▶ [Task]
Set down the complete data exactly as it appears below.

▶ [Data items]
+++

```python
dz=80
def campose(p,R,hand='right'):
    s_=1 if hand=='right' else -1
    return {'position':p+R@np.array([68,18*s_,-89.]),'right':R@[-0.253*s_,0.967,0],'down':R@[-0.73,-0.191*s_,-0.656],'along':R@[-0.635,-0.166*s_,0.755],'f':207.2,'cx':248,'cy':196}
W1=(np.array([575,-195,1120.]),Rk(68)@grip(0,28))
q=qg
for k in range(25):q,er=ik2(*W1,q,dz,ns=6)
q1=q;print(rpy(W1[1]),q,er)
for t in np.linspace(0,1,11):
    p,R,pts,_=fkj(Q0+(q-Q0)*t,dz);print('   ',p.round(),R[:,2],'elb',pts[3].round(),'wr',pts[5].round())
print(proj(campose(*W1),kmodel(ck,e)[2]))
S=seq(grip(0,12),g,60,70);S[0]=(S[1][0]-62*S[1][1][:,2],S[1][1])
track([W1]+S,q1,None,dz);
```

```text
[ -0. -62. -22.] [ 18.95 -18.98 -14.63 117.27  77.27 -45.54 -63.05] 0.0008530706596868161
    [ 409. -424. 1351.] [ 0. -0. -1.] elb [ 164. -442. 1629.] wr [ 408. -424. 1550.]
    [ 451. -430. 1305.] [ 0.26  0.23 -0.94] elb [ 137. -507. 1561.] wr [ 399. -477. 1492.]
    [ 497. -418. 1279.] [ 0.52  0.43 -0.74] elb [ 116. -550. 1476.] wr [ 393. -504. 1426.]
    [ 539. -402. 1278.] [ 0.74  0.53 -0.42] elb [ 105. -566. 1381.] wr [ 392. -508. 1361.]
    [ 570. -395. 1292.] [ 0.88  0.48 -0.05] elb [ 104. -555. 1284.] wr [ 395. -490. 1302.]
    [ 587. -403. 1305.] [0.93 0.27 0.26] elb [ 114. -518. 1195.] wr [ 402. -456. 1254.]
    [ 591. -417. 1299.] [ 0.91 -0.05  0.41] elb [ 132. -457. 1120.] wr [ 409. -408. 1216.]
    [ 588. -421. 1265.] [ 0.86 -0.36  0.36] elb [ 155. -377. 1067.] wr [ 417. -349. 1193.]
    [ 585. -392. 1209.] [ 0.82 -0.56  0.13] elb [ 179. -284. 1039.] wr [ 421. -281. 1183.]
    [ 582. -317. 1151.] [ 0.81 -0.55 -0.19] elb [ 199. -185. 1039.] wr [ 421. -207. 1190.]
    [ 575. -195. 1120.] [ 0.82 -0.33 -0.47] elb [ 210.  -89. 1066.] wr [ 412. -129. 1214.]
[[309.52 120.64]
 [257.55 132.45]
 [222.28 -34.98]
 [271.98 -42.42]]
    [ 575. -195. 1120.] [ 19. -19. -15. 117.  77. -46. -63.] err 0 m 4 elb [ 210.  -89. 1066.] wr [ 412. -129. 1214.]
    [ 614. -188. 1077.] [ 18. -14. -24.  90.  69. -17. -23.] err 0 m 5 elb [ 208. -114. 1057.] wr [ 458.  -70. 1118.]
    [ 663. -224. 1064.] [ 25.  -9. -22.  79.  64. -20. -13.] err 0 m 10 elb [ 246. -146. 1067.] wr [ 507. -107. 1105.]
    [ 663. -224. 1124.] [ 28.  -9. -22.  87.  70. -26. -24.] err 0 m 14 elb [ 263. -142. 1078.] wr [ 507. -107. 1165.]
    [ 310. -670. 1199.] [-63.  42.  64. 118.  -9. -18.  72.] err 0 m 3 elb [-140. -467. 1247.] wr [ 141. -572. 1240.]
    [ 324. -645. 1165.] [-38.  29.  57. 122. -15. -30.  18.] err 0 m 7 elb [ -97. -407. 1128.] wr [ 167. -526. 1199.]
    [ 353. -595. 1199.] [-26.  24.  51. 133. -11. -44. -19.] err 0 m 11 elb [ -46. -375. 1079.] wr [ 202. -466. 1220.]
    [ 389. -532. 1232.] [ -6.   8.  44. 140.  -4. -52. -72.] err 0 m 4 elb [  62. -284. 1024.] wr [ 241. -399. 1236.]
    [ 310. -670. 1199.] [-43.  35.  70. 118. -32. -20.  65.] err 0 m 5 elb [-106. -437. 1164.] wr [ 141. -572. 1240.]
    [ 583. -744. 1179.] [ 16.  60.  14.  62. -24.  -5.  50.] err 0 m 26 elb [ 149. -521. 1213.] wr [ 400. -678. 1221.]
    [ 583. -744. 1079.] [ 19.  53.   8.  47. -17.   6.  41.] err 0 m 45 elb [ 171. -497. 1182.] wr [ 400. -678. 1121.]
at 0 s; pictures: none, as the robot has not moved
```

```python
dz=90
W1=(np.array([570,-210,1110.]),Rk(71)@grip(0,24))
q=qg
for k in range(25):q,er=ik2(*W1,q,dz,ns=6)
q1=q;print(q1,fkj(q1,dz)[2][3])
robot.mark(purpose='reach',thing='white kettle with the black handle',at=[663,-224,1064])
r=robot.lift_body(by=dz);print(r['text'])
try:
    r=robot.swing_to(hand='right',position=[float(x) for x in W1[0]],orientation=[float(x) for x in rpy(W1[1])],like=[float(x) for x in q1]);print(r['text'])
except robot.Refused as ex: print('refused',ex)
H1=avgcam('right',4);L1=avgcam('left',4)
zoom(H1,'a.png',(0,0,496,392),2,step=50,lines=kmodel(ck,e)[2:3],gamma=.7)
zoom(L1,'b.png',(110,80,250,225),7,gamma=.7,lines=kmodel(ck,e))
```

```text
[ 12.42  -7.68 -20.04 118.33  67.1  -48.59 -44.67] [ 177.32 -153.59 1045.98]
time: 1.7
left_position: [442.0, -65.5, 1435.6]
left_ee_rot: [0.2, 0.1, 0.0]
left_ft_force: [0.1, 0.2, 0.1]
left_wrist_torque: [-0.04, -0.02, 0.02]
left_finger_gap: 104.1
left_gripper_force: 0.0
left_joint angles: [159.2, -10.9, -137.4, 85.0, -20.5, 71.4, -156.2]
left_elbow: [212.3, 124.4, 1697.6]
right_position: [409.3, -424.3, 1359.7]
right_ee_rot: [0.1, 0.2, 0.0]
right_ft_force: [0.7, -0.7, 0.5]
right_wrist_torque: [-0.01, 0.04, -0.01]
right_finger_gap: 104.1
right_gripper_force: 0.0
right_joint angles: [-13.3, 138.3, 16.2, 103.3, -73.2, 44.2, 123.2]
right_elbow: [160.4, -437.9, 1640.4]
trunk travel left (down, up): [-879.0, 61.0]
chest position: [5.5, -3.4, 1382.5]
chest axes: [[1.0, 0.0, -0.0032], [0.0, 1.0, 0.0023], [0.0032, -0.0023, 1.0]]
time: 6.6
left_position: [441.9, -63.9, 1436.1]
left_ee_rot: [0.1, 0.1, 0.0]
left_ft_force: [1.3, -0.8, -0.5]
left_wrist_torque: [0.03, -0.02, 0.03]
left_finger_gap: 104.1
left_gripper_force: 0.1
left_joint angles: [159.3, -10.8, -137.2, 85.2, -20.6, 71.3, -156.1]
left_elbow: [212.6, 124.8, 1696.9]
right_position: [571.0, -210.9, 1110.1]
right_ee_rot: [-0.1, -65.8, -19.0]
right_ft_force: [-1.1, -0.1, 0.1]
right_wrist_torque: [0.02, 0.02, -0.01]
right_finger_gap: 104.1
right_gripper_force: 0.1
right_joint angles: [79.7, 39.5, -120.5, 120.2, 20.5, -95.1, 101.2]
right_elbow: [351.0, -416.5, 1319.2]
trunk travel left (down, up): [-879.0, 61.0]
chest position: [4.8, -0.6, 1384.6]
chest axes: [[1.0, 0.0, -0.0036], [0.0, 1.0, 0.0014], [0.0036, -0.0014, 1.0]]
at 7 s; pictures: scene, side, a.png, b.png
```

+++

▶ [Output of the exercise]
```python
dz=80
def campose(p,R,hand='right'):
    s_=1 if hand=='right' else -1
    return {'position':p+R@np.array([68,18*s_,-89.]),'right':R@[-0.253*s_,0.967,0],'down':R@[-0.73,-0.191*s_,-0.656],'along':R@[-0.635,-0.166*s_,0.755],'f':207.2,'cx':248,'cy':196}
W1=(np.array([575,-195,1120.]),Rk(68)@grip(0,28))
q=qg
for k in range(25):q,er=ik2(*W1,q,dz,ns=6)
q1=q;print(rpy(W1[1]),q,er)
for t in np.linspace(0,1,11):
    p,R,pts,_=fkj(Q0+(q-Q0)*t,dz);print('   ',p.round(),R[:,2],'elb',pts[3].round(),'wr',pts[5].round())
print(proj(campose(*W1),kmodel(ck,e)[2]))
S=seq(grip(0,12),g,60,70);S[0]=(S[1][0]-62*S[1][1][:,2],S[1][1])
track([W1]+S,q1,None,dz);
```

```text
[ -0. -62. -22.] [ 18.95 -18.98 -14.63 117.27  77.27 -45.54 -63.05] 0.0008530706596868161
    [ 409. -424. 1351.] [ 0. -0. -1.] elb [ 164. -442. 1629.] wr [ 408. -424. 1550.]
    [ 451. -430. 1305.] [ 0.26  0.23 -0.94] elb [ 137. -507. 1561.] wr [ 399. -477. 1492.]
    [ 497. -418. 1279.] [ 0.52  0.43 -0.74] elb [ 116. -550. 1476.] wr [ 393. -504. 1426.]
    [ 539. -402. 1278.] [ 0.74  0.53 -0.42] elb [ 105. -566. 1381.] wr [ 392. -508. 1361.]
    [ 570. -395. 1292.] [ 0.88  0.48 -0.05] elb [ 104. -555. 1284.] wr [ 395. -490. 1302.]
    [ 587. -403. 1305.] [0.93 0.27 0.26] elb [ 114. -518. 1195.] wr [ 402. -456. 1254.]
    [ 591. -417. 1299.] [ 0.91 -0.05  0.41] elb [ 132. -457. 1120.] wr [ 409. -408. 1216.]
    [ 588. -421. 1265.] [ 0.86 -0.36  0.36] elb [ 155. -377. 1067.] wr [ 417. -349. 1193.]
    [ 585. -392. 1209.] [ 0.82 -0.56  0.13] elb [ 179. -284. 1039.] wr [ 421. -281. 1183.]
    [ 582. -317. 1151.] [ 0.81 -0.55 -0.19] elb [ 199. -185. 1039.] wr [ 421. -207. 1190.]
    [ 575. -195. 1120.] [ 0.82 -0.33 -0.47] elb [ 210.  -89. 1066.] wr [ 412. -129. 1214.]
[[309.52 120.64]
 [257.55 132.45]
 [222.28 -34.98]
 [271.98 -42.42]]
    [ 575. -195. 1120.] [ 19. -19. -15. 117.  77. -46. -63.] err 0 m 4 elb [ 210.  -89. 1066.] wr [ 412. -129. 1214.]
    [ 614. -188. 1077.] [ 18. -14. -24.  90.  69. -17. -23.] err 0 m 5 elb [ 208. -114. 1057.] wr [ 458.  -70. 1118.]
    [ 663. -224. 1064.] [ 25.  -9. -22.  79.  64. -20. -13.] err 0 m 10 elb [ 246. -146. 1067.] wr [ 507. -107. 1105.]
    [ 663. -224. 1124.] [ 28.  -9. -22.  87.  70. -26. -24.] err 0 m 14 elb [ 263. -142. 1078.] wr [ 507. -107. 1165.]
    [ 310. -670. 1199.] [-63.  42.  64. 118.  -9. -18.  72.] err 0 m 3 elb [-140. -467. 1247.] wr [ 141. -572. 1240.]
    [ 324. -645. 1165.] [-38.  29.  57. 122. -15. -30.  18.] err 0 m 7 elb [ -97. -407. 1128.] wr [ 167. -526. 1199.]
    [ 353. -595. 1199.] [-26.  24.  51. 133. -11. -44. -19.] err 0 m 11 elb [ -46. -375. 1079.] wr [ 202. -466. 1220.]
    [ 389. -532. 1232.] [ -6.   8.  44. 140.  -4. -52. -72.] err 0 m 4 elb [  62. -284. 1024.] wr [ 241. -399. 1236.]
    [ 310. -670. 1199.] [-43.  35.  70. 118. -32. -20.  65.] err 0 m 5 elb [-106. -437. 1164.] wr [ 141. -572. 1240.]
    [ 583. -744. 1179.] [ 16.  60.  14.  62. -24.  -5.  50.] err 0 m 26 elb [ 149. -521. 1213.] wr [ 400. -678. 1221.]
    [ 583. -744. 1079.] [ 19.  53.   8.  47. -17.   6.  41.] err 0 m 45 elb [ 171. -497. 1182.] wr [ 400. -678. 1121.]
at 0 s; pictures: none, as the robot has not moved
```

```python
dz=90
W1=(np.array([570,-210,1110.]),Rk(71)@grip(0,24))
q=qg
for k in range(25):q,er=ik2(*W1,q,dz,ns=6)
q1=q;print(q1,fkj(q1,dz)[2][3])
robot.mark(purpose='reach',thing='white kettle with the black handle',at=[663,-224,1064])
r=robot.lift_body(by=dz);print(r['text'])
try:
    r=robot.swing_to(hand='right',position=[float(x) for x in W1[0]],orientation=[float(x) for x in rpy(W1[1])],like=[float(x) for x in q1]);print(r['text'])
except robot.Refused as ex: print('refused',ex)
H1=avgcam('right',4);L1=avgcam('left',4)
zoom(H1,'a.png',(0,0,496,392),2,step=50,lines=kmodel(ck,e)[2:3],gamma=.7)
zoom(L1,'b.png',(110,80,250,225),7,gamma=.7,lines=kmodel(ck,e))
```

```text
[ 12.42  -7.68 -20.04 118.33  67.1  -48.59 -44.67] [ 177.32 -153.59 1045.98]
time: 1.7
left_position: [442.0, -65.5, 1435.6]
left_ee_rot: [0.2, 0.1, 0.0]
left_ft_force: [0.1, 0.2, 0.1]
left_wrist_torque: [-0.04, -0.02, 0.02]
left_finger_gap: 104.1
left_gripper_force: 0.0
left_joint angles: [159.2, -10.9, -137.4, 85.0, -20.5, 71.4, -156.2]
left_elbow: [212.3, 124.4, 1697.6]
right_position: [409.3, -424.3, 1359.7]
right_ee_rot: [0.1, 0.2, 0.0]
right_ft_force: [0.7, -0.7, 0.5]
right_wrist_torque: [-0.01, 0.04, -0.01]
right_finger_gap: 104.1
right_gripper_force: 0.0
right_joint angles: [-13.3, 138.3, 16.2, 103.3, -73.2, 44.2, 123.2]
right_elbow: [160.4, -437.9, 1640.4]
trunk travel left (down, up): [-879.0, 61.0]
chest position: [5.5, -3.4, 1382.5]
chest axes: [[1.0, 0.0, -0.0032], [0.0, 1.0, 0.0023], [0.0032, -0.0023, 1.0]]
time: 6.6
left_position: [441.9, -63.9, 1436.1]
left_ee_rot: [0.1, 0.1, 0.0]
left_ft_force: [1.3, -0.8, -0.5]
left_wrist_torque: [0.03, -0.02, 0.03]
left_finger_gap: 104.1
left_gripper_force: 0.1
left_joint angles: [159.3, -10.8, -137.2, 85.2, -20.6, 71.3, -156.1]
left_elbow: [212.6, 124.8, 1696.9]
right_position: [571.0, -210.9, 1110.1]
right_ee_rot: [-0.1, -65.8, -19.0]
right_ft_force: [-1.1, -0.1, 0.1]
right_wrist_torque: [0.02, 0.02, -0.01]
right_finger_gap: 104.1
right_gripper_force: 0.1
right_joint angles: [79.7, 39.5, -120.5, 120.2, 20.5, -95.1, 101.2]
right_elbow: [351.0, -416.5, 1319.2]
trunk travel left (down, up): [-879.0, 61.0]
chest position: [4.8, -0.6, 1384.6]
chest axes: [[1.0, 0.0, -0.0036], [0.0, 1.0, 0.0014], [0.0036, -0.0014, 1.0]]
at 7 s; pictures: scene, side, a.png, b.png
```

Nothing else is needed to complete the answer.